At the end of the coiled tubing operation, the coiled tubing 148 is retracted until the connector sub 124 is properly positioned adjacent the internal rams 112 of the BOP 108. The internal rams 112 are closed around the connector sub 124, and the injector head 150 and any intervening components can be removed from the well site. The spacer spool 106, hydraulic assembly 102 and pressure isolation connector 104 are then installed and pressurized so that the downhole assembly 114 can be retracted into the spacer spool 106 for disassembly.

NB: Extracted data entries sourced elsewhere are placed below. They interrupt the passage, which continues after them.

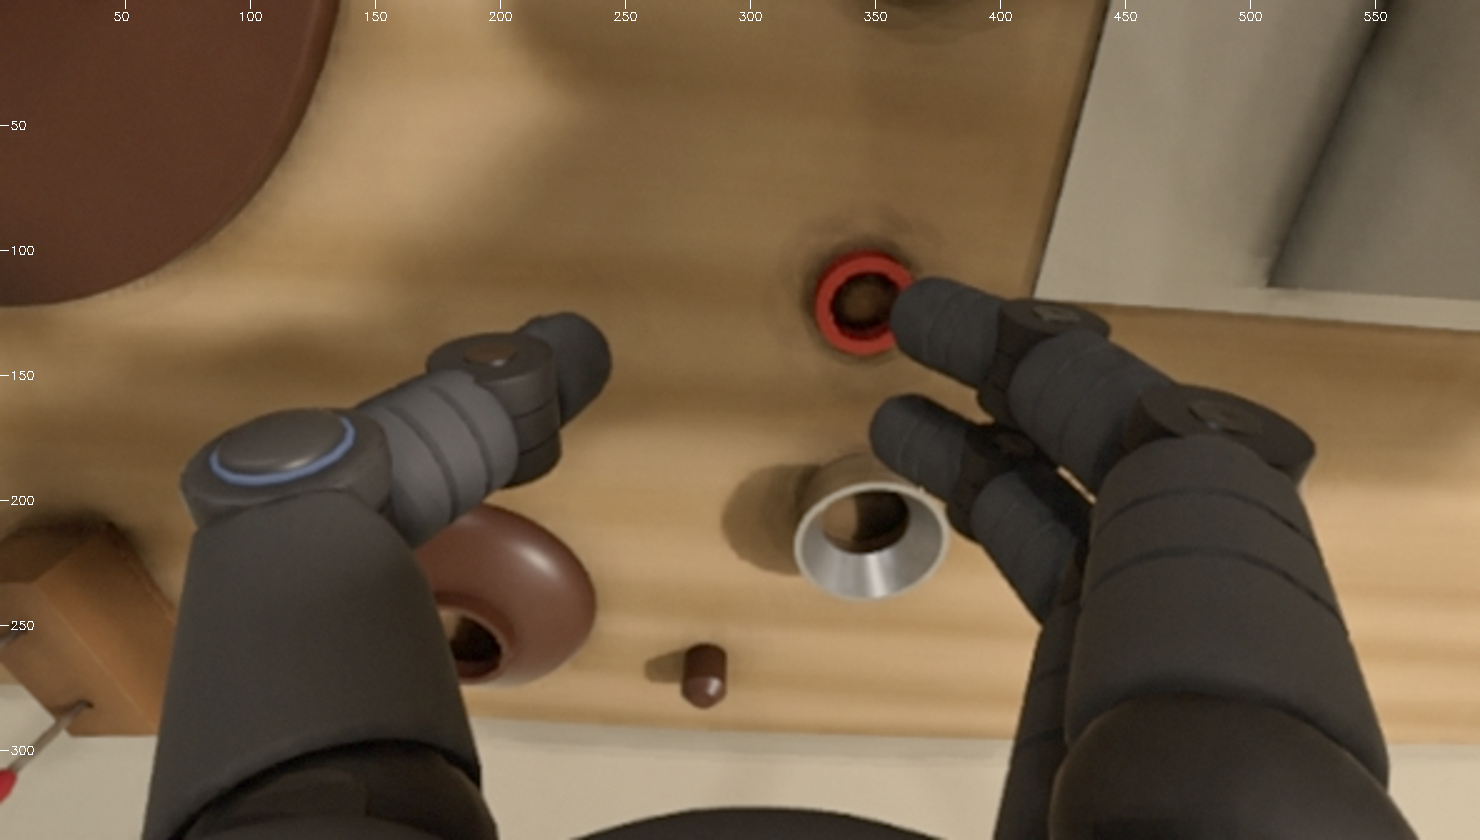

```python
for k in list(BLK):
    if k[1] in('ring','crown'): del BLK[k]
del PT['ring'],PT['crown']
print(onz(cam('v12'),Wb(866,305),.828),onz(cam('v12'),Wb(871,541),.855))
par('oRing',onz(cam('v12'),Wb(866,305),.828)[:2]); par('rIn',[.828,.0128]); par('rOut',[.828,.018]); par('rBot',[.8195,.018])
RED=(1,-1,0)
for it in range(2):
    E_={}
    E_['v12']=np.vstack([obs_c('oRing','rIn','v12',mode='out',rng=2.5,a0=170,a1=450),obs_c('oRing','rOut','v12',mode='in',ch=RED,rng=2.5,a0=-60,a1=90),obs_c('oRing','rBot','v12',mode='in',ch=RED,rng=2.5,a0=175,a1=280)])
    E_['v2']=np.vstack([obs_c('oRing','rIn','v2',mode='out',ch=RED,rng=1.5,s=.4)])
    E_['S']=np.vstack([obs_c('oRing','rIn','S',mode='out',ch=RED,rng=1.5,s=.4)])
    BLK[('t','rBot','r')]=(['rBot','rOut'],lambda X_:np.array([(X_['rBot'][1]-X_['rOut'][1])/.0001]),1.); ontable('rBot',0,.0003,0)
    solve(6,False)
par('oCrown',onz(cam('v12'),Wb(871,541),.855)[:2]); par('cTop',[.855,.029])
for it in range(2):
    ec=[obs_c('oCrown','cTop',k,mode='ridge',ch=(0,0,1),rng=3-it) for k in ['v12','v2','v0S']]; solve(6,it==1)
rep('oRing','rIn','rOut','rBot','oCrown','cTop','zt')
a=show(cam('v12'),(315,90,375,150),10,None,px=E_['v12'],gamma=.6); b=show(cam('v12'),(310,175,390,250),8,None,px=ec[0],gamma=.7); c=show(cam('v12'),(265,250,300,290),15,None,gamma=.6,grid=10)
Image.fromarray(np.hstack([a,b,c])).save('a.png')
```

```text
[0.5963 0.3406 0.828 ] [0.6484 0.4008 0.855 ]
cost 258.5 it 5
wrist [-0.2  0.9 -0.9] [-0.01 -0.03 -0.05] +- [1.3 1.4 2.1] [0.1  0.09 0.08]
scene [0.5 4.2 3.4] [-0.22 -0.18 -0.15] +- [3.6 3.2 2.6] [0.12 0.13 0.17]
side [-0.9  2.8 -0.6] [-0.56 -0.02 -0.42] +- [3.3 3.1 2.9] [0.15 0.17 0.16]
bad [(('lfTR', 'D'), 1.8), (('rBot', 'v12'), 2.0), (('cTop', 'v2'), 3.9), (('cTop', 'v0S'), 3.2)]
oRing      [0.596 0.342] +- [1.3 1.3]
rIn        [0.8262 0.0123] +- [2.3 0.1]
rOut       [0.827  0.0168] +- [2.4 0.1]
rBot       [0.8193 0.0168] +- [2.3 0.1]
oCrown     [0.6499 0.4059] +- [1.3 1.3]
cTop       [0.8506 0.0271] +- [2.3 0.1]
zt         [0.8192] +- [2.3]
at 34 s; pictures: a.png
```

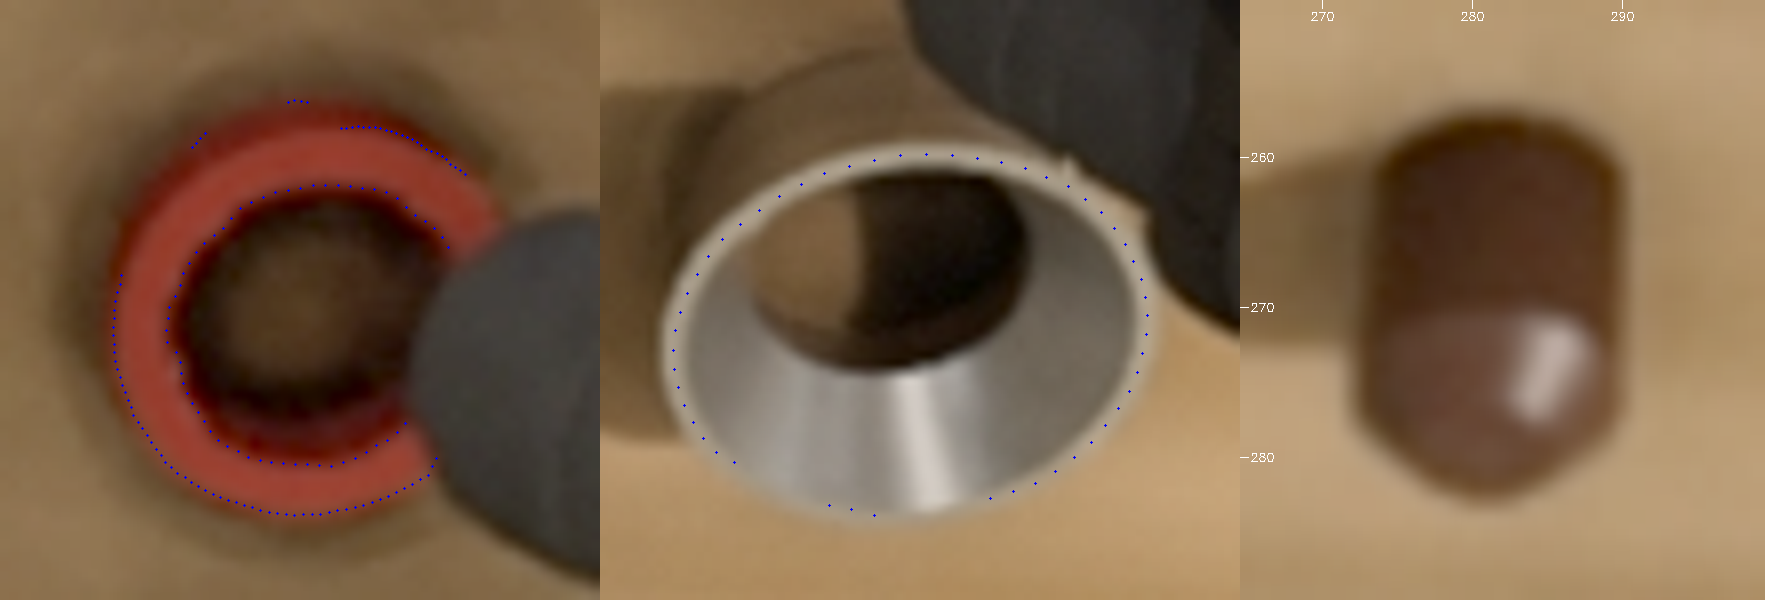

Thus, the preferred embodiment provides for a hydraulically powered lubricator that can be advantageously used to load a downhole assembly in a well in a separate operation before connecting coiled tubing and a coiled tubing injector head. The apparatus and method of the preferred embodiment provide an efficient and safe alternative to conventional lubricators used in combination with coiled tubing systems.

It is clear that the present invention is well adapted to carry out its objectives and attain the ends and advantages mentioned above as well as those inherent therein. While presently preferred embodiments of the invention have been described in varying detail for purposes of disclosure, it will be understood that numerous changes may be made which will readily suggest themselves to those skilled in the art and which are encompassed within the spirit of the invention disclosed herein and in the associated drawings. For example, the hydraulic assembly 102, pressure isolation connector 104 and BOP 108 can be cooperatively used for fishing operations that require substantial “push-and-pull” forces.